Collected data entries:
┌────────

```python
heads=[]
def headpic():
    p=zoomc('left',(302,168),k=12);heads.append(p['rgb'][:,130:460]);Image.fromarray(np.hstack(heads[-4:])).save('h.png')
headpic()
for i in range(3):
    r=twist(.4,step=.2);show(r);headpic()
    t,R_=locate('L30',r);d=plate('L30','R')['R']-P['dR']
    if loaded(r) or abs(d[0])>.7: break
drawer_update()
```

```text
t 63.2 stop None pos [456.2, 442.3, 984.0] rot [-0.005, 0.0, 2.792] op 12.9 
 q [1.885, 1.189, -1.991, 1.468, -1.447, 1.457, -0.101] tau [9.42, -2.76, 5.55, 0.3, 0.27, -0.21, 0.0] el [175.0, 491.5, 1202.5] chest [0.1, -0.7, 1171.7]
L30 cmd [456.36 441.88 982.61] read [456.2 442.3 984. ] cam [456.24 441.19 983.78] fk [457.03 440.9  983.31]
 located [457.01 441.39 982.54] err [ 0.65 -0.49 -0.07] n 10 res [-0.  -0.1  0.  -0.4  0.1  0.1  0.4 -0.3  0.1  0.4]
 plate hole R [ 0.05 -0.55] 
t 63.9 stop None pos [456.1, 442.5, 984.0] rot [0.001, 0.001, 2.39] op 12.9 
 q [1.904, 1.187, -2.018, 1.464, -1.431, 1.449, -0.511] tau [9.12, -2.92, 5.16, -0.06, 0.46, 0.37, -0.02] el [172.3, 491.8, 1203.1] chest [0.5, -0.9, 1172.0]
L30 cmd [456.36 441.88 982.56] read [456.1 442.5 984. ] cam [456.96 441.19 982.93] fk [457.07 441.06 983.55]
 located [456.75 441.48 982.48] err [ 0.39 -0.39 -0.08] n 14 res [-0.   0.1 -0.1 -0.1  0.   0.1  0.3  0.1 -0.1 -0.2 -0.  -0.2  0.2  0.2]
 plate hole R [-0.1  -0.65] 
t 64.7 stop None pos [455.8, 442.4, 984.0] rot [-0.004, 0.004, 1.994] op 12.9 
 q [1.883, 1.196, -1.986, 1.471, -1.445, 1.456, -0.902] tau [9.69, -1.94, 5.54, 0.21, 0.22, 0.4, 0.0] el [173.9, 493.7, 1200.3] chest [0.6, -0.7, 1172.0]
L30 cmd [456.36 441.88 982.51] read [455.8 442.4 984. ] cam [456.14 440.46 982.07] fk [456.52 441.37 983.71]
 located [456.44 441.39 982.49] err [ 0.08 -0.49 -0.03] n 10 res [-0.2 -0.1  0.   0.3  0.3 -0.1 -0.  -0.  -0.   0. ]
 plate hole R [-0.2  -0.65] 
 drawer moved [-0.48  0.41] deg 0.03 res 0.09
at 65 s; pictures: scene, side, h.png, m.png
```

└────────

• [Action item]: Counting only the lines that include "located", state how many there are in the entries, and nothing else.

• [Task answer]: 3